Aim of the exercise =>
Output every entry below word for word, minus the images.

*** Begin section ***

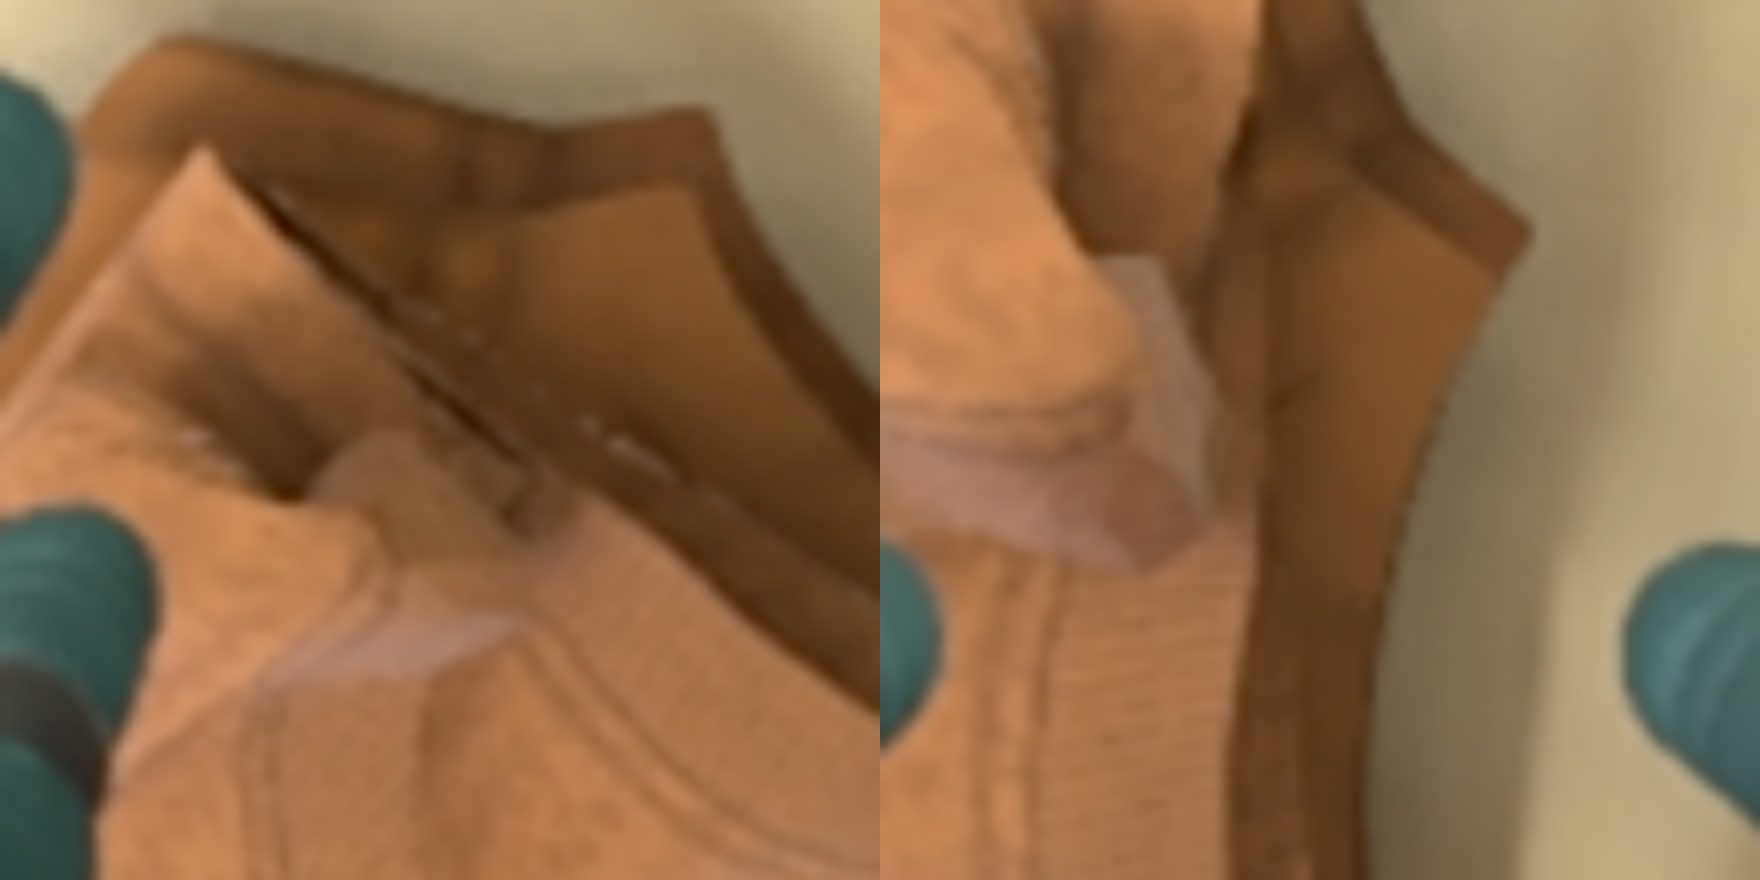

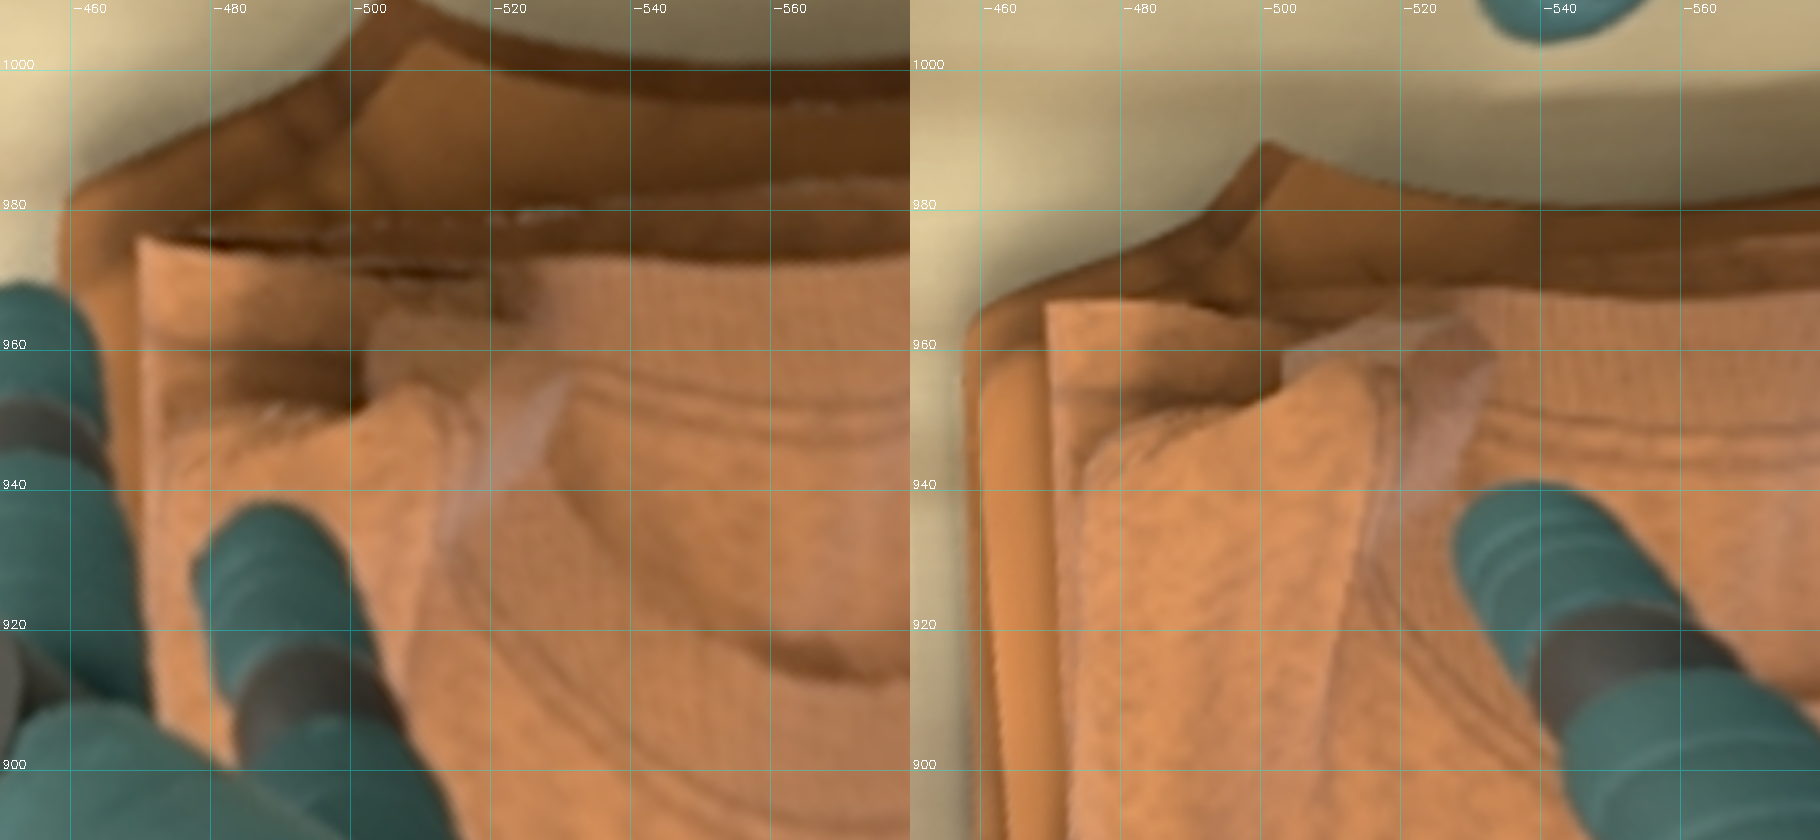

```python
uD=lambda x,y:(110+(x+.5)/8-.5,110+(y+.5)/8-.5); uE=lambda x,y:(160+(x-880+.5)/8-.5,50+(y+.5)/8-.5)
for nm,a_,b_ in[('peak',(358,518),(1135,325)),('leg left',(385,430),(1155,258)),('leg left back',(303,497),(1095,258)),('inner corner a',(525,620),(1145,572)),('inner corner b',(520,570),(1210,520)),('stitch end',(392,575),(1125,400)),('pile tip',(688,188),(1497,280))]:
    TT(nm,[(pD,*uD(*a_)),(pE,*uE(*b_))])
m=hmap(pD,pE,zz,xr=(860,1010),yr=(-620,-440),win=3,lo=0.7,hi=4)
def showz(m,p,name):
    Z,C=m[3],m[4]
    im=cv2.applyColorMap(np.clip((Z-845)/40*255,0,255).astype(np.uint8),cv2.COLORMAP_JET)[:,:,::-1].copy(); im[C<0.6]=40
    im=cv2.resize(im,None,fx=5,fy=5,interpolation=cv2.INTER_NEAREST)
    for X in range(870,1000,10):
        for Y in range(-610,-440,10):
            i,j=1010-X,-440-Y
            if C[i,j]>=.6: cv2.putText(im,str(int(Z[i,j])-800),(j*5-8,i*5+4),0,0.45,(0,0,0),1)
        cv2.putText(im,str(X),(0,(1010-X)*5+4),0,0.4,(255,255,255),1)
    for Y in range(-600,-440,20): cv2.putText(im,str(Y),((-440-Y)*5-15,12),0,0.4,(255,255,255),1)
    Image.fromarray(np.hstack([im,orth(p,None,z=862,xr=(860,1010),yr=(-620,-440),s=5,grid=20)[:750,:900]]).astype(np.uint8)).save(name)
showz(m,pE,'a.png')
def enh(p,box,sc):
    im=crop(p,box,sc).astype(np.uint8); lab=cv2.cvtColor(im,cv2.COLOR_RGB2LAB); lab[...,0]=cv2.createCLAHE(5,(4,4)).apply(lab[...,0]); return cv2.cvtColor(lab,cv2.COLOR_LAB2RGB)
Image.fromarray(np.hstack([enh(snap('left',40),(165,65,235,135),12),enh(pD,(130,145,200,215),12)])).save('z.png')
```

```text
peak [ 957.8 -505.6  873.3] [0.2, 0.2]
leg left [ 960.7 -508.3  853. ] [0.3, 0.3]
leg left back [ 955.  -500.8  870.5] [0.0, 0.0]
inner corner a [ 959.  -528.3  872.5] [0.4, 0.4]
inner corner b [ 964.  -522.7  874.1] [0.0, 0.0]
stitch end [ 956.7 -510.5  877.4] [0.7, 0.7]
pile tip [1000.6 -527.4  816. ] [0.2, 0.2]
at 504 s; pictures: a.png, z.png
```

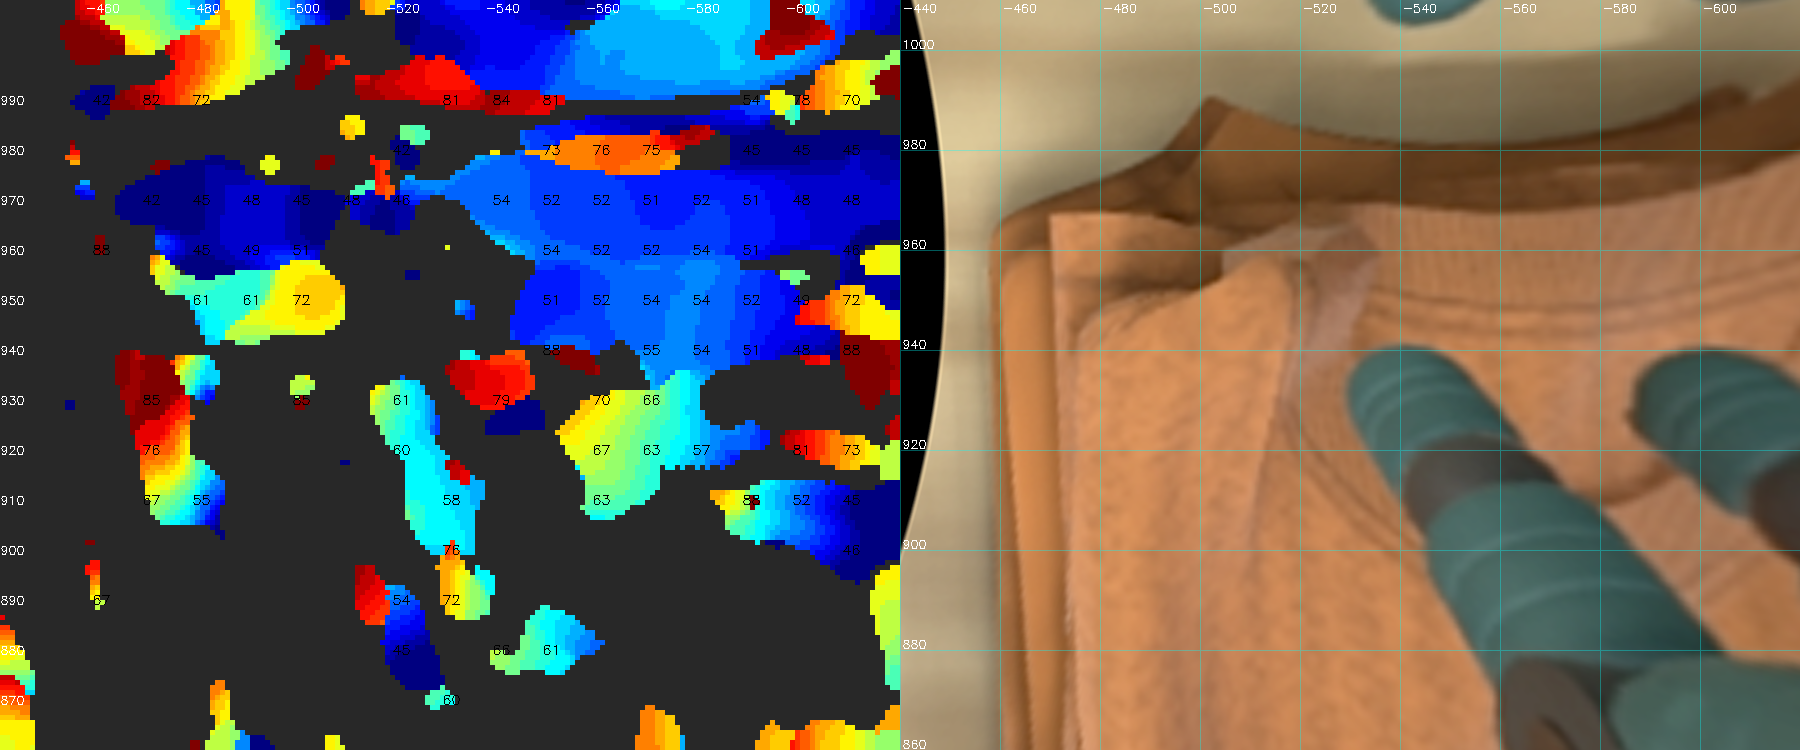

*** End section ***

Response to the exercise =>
```python
uD=lambda x,y:(110+(x+.5)/8-.5,110+(y+.5)/8-.5); uE=lambda x,y:(160+(x-880+.5)/8-.5,50+(y+.5)/8-.5)
for nm,a_,b_ in[('peak',(358,518),(1135,325)),('leg left',(385,430),(1155,258)),('leg left back',(303,497),(1095,258)),('inner corner a',(525,620),(1145,572)),('inner corner b',(520,570),(1210,520)),('stitch end',(392,575),(1125,400)),('pile tip',(688,188),(1497,280))]:
    TT(nm,[(pD,*uD(*a_)),(pE,*uE(*b_))])
m=hmap(pD,pE,zz,xr=(860,1010),yr=(-620,-440),win=3,lo=0.7,hi=4)
def showz(m,p,name):
    Z,C=m[3],m[4]
    im=cv2.applyColorMap(np.clip((Z-845)/40*255,0,255).astype(np.uint8),cv2.COLORMAP_JET)[:,:,::-1].copy(); im[C<0.6]=40
    im=cv2.resize(im,None,fx=5,fy=5,interpolation=cv2.INTER_NEAREST)
    for X in range(870,1000,10):
        for Y in range(-610,-440,10):
            i,j=1010-X,-440-Y
            if C[i,j]>=.6: cv2.putText(im,str(int(Z[i,j])-800),(j*5-8,i*5+4),0,0.45,(0,0,0),1)
        cv2.putText(im,str(X),(0,(1010-X)*5+4),0,0.4,(255,255,255),1)
    for Y in range(-600,-440,20): cv2.putText(im,str(Y),((-440-Y)*5-15,12),0,0.4,(255,255,255),1)
    Image.fromarray(np.hstack([im,orth(p,None,z=862,xr=(860,1010),yr=(-620,-440),s=5,grid=20)[:750,:900]]).astype(np.uint8)).save(name)
showz(m,pE,'a.png')
def enh(p,box,sc):
    im=crop(p,box,sc).astype(np.uint8); lab=cv2.cvtColor(im,cv2.COLOR_RGB2LAB); lab[...,0]=cv2.createCLAHE(5,(4,4)).apply(lab[...,0]); return cv2.cvtColor(lab,cv2.COLOR_LAB2RGB)
Image.fromarray(np.hstack([enh(snap('left',40),(165,65,235,135),12),enh(pD,(130,145,200,215),12)])).save('z.png')
```

```text
peak [ 957.8 -505.6  873.3] [0.2, 0.2]
leg left [ 960.7 -508.3  853. ] [0.3, 0.3]
leg left back [ 955.  -500.8  870.5] [0.0, 0.0]
inner corner a [ 959.  -528.3  872.5] [0.4, 0.4]
inner corner b [ 964.  -522.7  874.1] [0.0, 0.0]
stitch end [ 956.7 -510.5  877.4] [0.7, 0.7]
pile tip [1000.6 -527.4  816. ] [0.2, 0.2]
at 504 s; pictures: a.png, z.png
```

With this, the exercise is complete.